Perpustakaan harus bersifat digital dan juga fisik

News

PALEMBANG, KABARKATA.COM—Saat melihat-lihat rak buku di perpustakaan atau menelusuri tumpukan buku, beberapa orang mungkin bertanya-tanya seberapa sering buku-buku ini benar-benar digunakan oleh pemustaka .

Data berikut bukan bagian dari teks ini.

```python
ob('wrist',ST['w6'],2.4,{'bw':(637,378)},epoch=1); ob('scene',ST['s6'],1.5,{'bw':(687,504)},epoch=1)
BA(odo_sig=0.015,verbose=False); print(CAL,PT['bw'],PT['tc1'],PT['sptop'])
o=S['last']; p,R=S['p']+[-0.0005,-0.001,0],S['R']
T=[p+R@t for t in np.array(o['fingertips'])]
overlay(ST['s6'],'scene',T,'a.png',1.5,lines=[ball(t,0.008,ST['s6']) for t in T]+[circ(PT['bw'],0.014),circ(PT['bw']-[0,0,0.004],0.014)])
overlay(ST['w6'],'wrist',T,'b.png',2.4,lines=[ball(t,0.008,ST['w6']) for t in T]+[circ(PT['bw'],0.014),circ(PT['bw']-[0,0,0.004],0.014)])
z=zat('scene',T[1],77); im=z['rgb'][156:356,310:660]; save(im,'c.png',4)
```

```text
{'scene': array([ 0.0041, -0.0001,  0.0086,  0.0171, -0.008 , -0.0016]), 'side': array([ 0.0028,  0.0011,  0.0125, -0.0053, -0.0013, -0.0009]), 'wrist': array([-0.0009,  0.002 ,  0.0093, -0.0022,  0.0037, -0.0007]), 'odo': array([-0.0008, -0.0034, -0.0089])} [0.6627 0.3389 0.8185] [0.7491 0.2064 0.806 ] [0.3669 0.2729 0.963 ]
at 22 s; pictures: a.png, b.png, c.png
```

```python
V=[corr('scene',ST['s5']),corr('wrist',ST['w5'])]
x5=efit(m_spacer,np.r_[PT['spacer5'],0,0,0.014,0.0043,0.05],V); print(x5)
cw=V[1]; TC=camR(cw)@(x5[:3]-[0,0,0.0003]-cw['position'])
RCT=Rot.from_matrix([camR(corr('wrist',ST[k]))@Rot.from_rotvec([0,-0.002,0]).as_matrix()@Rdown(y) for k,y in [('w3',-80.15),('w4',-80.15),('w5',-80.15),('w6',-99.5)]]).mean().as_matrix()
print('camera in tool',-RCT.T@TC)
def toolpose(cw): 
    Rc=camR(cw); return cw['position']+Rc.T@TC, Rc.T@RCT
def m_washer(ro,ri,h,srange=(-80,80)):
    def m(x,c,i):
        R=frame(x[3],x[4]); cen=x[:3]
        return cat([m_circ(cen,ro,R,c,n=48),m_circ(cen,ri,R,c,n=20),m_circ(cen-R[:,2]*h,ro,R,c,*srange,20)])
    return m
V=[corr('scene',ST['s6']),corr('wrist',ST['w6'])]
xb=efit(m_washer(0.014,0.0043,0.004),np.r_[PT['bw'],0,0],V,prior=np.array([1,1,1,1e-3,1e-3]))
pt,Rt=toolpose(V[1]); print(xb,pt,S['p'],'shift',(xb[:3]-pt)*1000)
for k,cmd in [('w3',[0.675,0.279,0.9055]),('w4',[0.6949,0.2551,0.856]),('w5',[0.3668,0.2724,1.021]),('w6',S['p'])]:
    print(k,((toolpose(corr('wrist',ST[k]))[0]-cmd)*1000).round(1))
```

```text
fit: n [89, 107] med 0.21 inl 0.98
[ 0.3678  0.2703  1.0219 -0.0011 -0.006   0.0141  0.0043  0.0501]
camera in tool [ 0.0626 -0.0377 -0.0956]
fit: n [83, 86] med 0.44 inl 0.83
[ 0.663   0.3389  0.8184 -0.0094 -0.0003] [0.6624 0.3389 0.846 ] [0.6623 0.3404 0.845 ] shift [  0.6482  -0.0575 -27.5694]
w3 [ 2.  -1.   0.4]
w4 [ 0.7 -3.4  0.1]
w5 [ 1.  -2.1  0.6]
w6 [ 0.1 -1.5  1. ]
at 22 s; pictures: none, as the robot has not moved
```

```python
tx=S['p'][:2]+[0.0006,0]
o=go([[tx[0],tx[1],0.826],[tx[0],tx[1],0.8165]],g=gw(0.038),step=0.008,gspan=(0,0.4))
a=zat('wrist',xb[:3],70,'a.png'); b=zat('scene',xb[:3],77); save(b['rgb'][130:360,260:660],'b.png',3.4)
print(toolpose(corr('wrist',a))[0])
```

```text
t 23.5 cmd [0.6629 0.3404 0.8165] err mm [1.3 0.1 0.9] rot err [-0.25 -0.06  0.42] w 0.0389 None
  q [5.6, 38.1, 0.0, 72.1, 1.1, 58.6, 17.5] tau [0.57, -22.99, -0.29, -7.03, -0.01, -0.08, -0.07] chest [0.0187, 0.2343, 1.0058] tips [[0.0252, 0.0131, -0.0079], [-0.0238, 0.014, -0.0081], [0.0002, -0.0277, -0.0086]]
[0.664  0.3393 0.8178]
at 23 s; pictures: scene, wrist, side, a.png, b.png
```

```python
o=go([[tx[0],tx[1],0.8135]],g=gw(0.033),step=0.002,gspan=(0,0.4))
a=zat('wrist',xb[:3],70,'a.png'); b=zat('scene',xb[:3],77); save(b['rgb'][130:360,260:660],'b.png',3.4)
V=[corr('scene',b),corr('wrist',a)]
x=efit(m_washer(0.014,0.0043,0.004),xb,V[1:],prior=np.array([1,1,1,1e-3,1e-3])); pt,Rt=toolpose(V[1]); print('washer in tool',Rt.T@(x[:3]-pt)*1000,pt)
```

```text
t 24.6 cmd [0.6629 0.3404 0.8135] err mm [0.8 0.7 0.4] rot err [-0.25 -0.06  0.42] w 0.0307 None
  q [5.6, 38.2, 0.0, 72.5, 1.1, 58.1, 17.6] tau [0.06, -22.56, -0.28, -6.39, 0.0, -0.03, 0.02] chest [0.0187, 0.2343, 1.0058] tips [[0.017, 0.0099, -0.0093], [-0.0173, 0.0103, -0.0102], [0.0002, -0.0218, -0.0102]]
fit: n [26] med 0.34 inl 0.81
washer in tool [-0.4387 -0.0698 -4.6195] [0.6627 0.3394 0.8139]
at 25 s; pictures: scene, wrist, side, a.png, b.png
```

Buku-buku ini harus bersaing dengan kemajuan zaman dimana banyak pemustaka lebih suka bertransisi membaca secara digital, baik untuk kesenangan maupun akademis , Hal ini dialami oleh banyak pemustaka terutama mahasiswa yang sudah menggunakan buku teks digital sebagai cara yang lebih nyaman dan , seringkali, cara belajar yang lebih murah, mungkin tampak lebih efisien untuk sepenuhnya mendigitalkan koleksi perpustakaan

Namun, proses pengubahan buku cetak menjadi dokumen digital dapat menghilangkan detail penting yang menjelaskan konteks historis di mana buku cetak diterbitkan, serta memakan waktu dan terkadang tidak dapat diandalkan. dapat digunakan untuk memperluas ruang belajar siswa yang ada.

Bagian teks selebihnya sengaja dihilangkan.